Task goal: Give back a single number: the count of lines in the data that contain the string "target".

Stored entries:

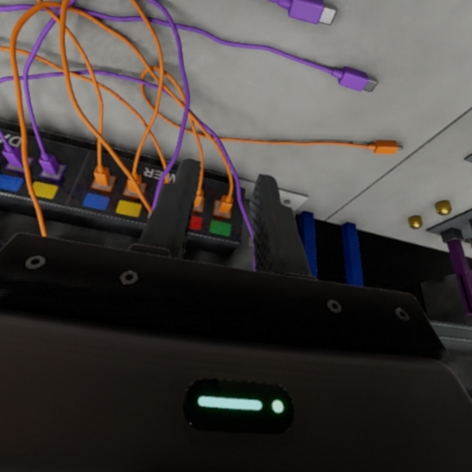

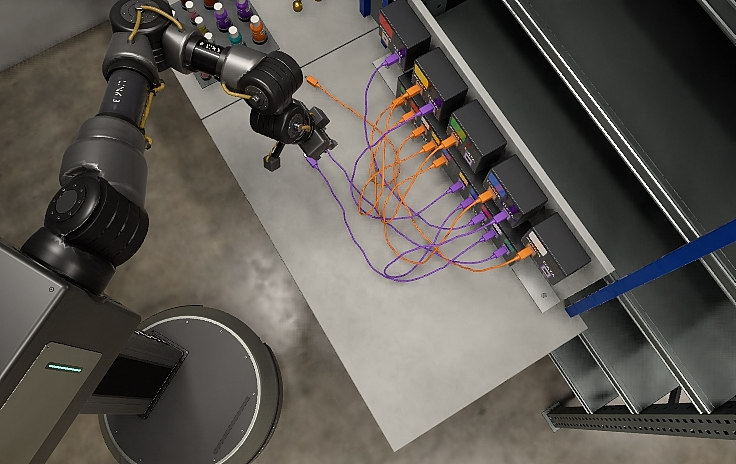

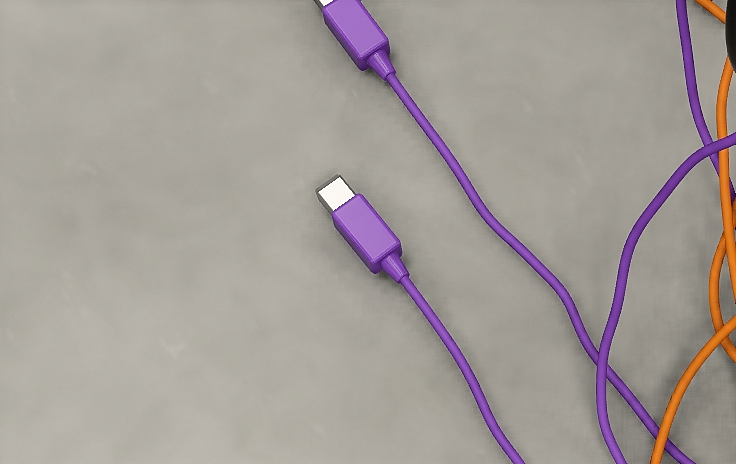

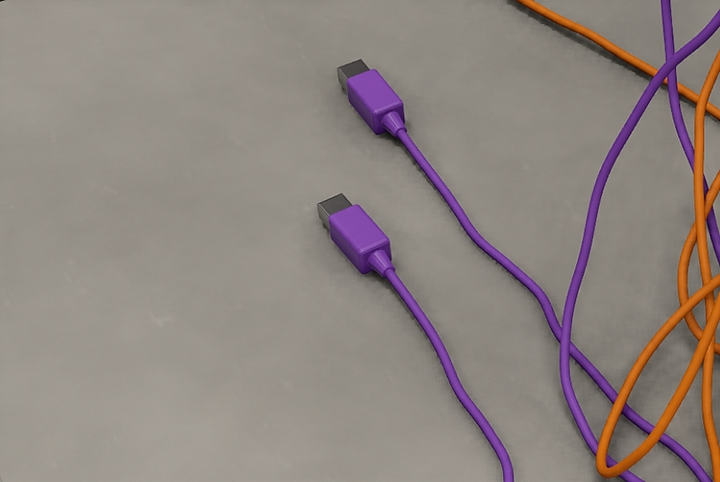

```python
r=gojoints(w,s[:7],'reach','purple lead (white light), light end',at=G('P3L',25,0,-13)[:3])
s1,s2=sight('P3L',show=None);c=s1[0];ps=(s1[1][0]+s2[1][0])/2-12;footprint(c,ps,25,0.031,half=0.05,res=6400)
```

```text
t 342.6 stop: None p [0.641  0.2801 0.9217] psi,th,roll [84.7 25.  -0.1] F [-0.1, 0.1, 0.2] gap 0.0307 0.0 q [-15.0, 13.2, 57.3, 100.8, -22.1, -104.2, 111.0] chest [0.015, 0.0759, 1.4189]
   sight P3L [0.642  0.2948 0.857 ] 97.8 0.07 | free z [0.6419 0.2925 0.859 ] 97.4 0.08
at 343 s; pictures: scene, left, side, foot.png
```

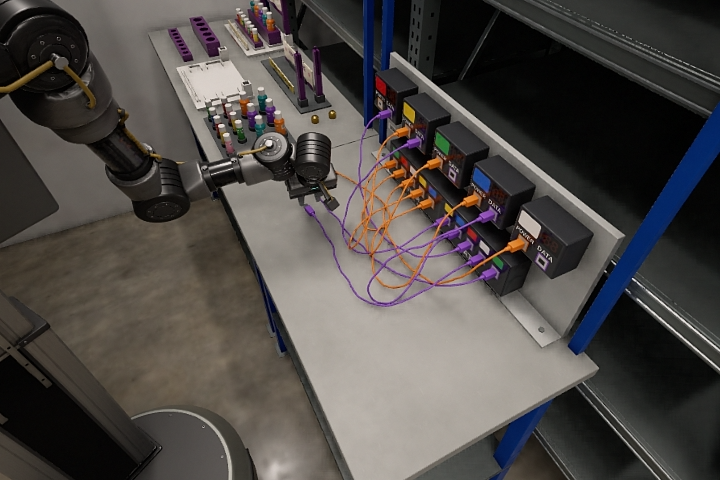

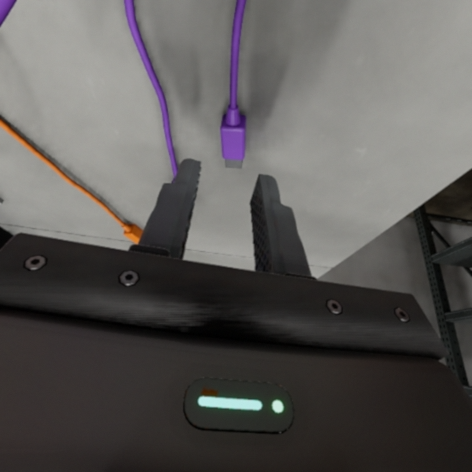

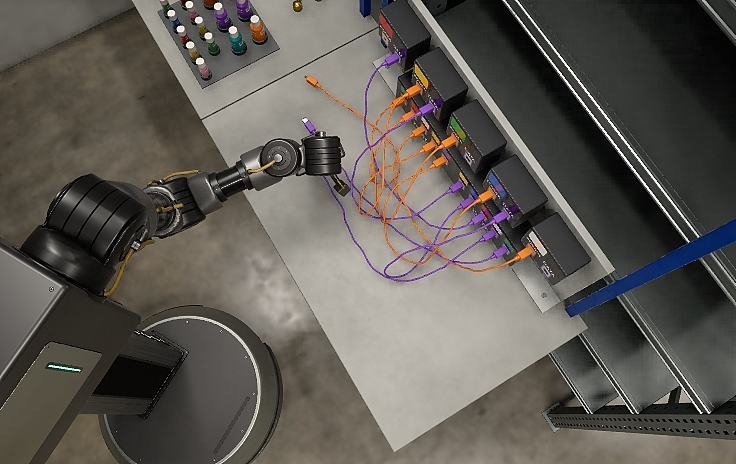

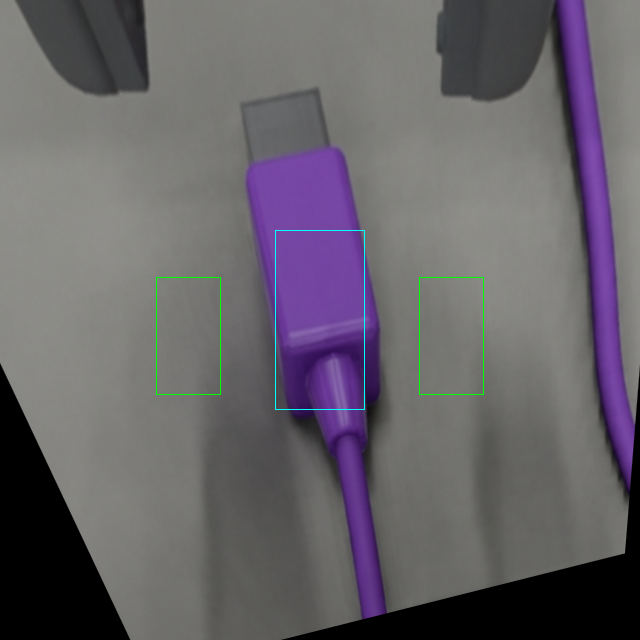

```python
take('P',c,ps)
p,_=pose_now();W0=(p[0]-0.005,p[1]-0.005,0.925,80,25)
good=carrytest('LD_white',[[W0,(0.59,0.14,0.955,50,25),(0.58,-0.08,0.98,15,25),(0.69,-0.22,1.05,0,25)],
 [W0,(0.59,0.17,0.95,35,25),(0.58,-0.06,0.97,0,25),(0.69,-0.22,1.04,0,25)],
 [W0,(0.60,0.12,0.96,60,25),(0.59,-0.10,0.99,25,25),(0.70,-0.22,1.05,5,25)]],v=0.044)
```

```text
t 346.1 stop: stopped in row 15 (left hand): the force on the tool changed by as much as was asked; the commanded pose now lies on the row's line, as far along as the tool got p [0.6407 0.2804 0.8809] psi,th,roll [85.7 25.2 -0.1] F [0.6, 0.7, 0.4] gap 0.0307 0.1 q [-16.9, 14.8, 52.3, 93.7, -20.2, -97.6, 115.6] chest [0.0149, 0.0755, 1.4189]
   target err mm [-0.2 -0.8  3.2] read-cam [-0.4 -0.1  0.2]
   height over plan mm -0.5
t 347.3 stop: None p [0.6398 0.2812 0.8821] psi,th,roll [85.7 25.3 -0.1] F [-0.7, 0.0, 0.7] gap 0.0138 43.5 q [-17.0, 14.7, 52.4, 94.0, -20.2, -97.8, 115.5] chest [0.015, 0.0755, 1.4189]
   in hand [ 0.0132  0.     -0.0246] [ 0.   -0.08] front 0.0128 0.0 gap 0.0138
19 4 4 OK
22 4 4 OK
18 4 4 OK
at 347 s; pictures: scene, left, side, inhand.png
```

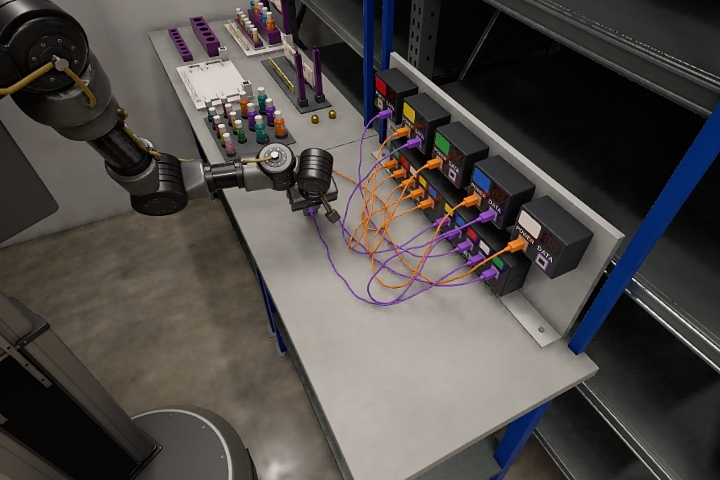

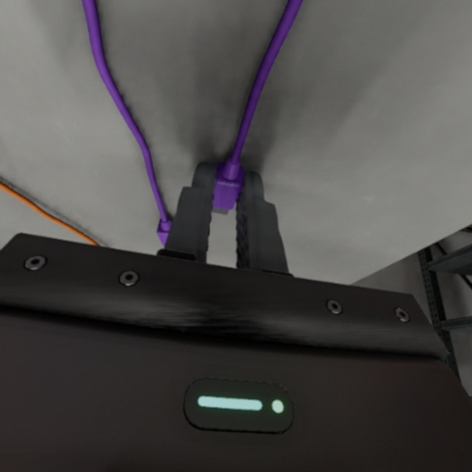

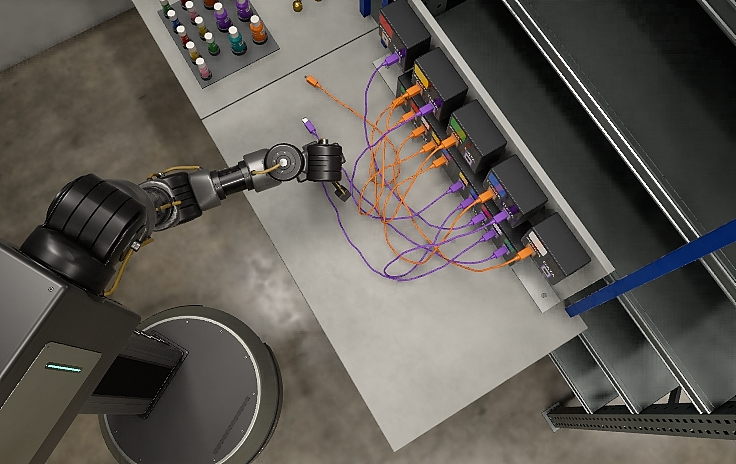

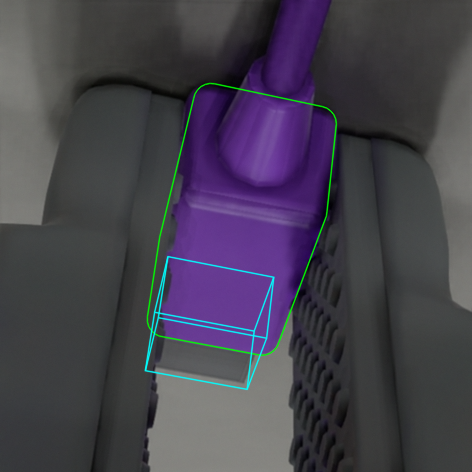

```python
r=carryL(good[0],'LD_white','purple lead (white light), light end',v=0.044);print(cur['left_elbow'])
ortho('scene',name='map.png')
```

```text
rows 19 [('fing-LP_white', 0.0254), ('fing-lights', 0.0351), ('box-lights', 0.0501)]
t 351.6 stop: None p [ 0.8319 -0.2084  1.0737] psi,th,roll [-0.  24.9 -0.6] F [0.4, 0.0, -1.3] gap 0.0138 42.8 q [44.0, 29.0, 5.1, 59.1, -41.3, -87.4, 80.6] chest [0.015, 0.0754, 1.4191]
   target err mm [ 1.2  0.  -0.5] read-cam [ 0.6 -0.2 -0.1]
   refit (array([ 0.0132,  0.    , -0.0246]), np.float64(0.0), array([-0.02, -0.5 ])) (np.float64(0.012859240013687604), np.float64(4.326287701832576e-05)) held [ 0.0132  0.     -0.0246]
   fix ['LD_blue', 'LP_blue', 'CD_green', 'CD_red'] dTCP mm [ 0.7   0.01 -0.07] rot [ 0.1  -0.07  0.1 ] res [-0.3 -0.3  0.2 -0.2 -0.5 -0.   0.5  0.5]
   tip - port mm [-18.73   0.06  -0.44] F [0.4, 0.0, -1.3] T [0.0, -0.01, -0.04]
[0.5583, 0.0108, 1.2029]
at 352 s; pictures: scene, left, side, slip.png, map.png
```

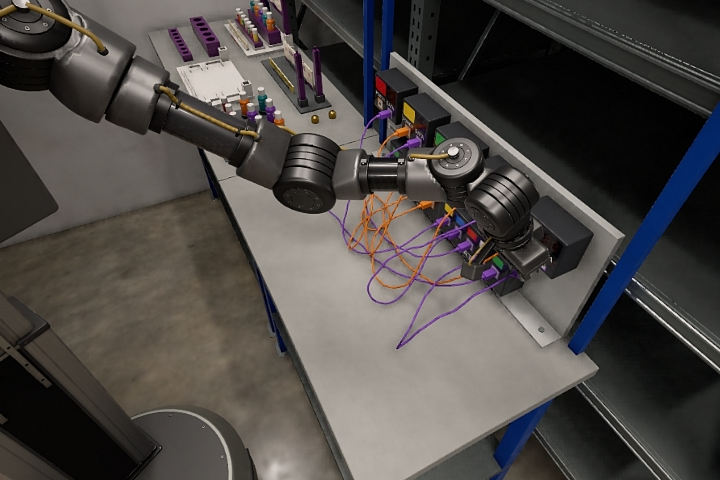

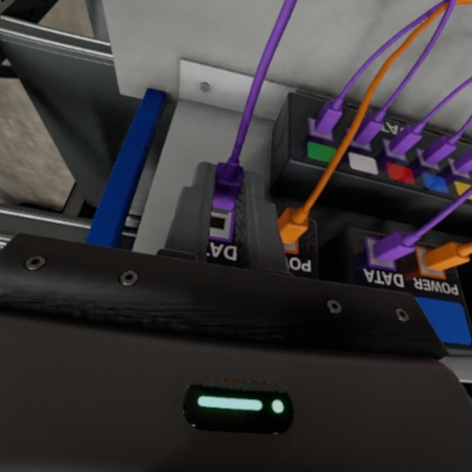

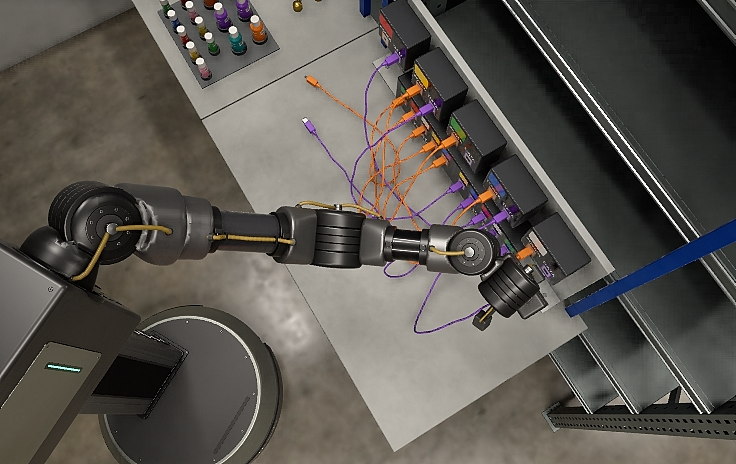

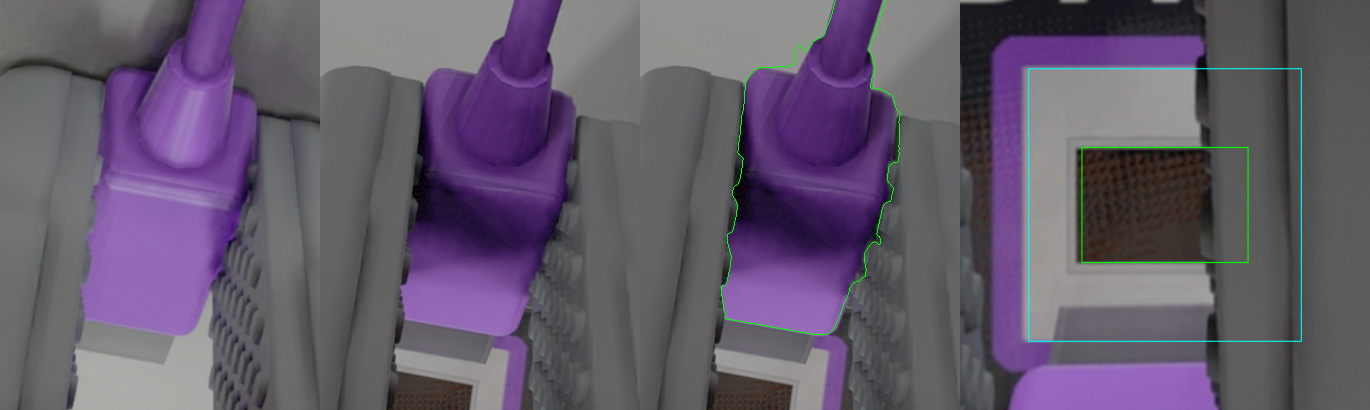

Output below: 2